Nomai Dance Drama: A Surviving Spirit of Medieval Japan

Nomai Dance Drama: A Surviving Spirit of Medieval Japan

Nomai Dance Drama: A Surviving Spirit of Medieval Japan

Nomai Dance Drama: A Surviving Spirit of Medieval Japan


Nomai dance drama, an artistic expression combining sacred, communal, economic, and cultural spheres of community life in the district of Higashidorimura, is a performing tradition that provides an identity to agriculturally based villages. It has retained features characteristic of the music, drama, and sacred practices of medieval Japan. Nomai singing exhibits traits linked to Buddhist chanting. The instrumental music originates from folk Shinto. This study highlights the social and cultural value nomai has for the residents in villages that perform it by providing the historical context in which it is examined, as well as its current performance practices.


In the northeastern portion of Shimokita Peninsula a piece of land juts out from the northernmost tip of the main island of Honshō. Thirteen villages in this geographically and culturally isolated district of Japan keep alive a rich artistic tradition: nōmai dance drama.

nōmai opens a window onto the richness and complexity of Japan's folk performing arts. It is a medieval dance drama that blends music, dance, drama, literature, and ritual symbolism into a single tradition. Itinerant priests, known as yamabushi (ascetic mountain priests), introduced nōmai to villages on the peninsula about 370 years ago. Yamabushi performed nōmai as a vehicle in proselytizing to provincial audiences and eventually taught it to villagers to ensure its survival.

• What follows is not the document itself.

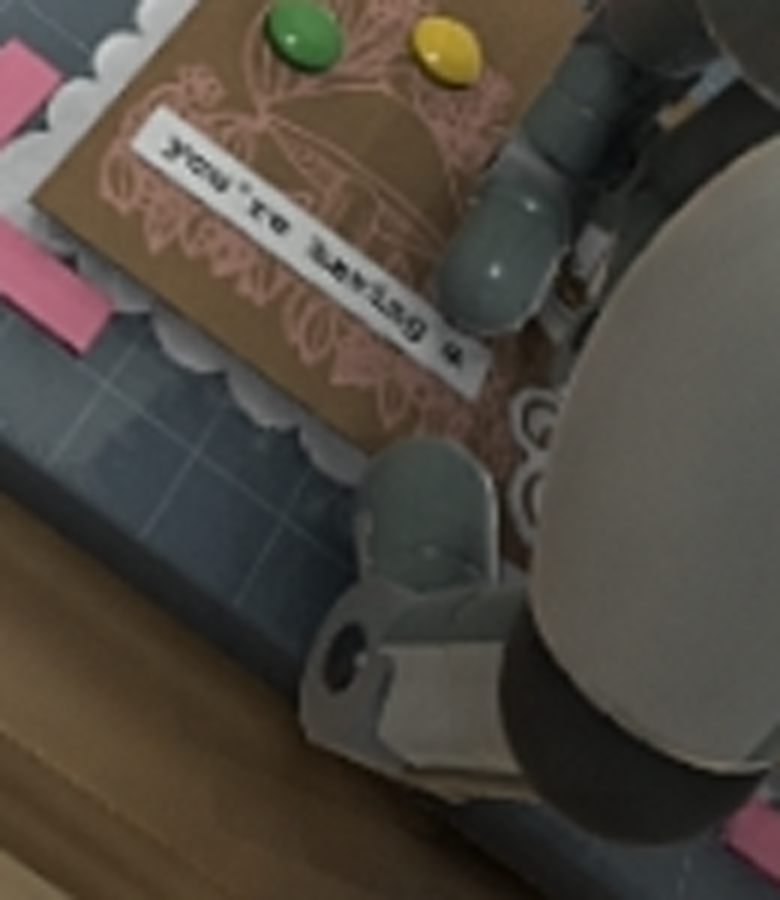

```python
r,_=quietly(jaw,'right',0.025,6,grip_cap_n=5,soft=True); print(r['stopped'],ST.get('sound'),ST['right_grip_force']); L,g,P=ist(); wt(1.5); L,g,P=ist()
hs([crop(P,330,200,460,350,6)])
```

Medieval religions--Buddhism, Shintoism, and Taoism--influenced yamabushi in creating a performing art that unified elements from a number of traditions. Yamabushi traveled extensively to sacred mountains throughout Japan to perform their austerities. Their trips brought them into direct contact with a variety of performances given at temples and shrines, which served as communal and commercial centers. As practitioners of Shugendō, an ascetic religious order, yamabushi synthesized Buddhist music elements and Shugendō beliefs with already existing folk Shinto performing traditions associated with agricultural rites and the appeasement of deities; this synthesis gives nōmai its unique character.

General features of nōmai include: (1) dance as storytelling, (2) an instrumental ensemble that plays a number of standard musical pieces, (3) singers who supply the narration for each piece, and (4) the use of masks and costumes borrowed from the performing genres kagura (Shinto music and dance), bugaku (court dance), and sarugaku (ancient theatrical). The sequence in which nōmai dance dramas are presented evokes a calculated dramatic effect and a structurally unified program.

The most important nōmai performances of the year take place over a onemonth period, starting in mid-December and ending mid-January. Performances . . .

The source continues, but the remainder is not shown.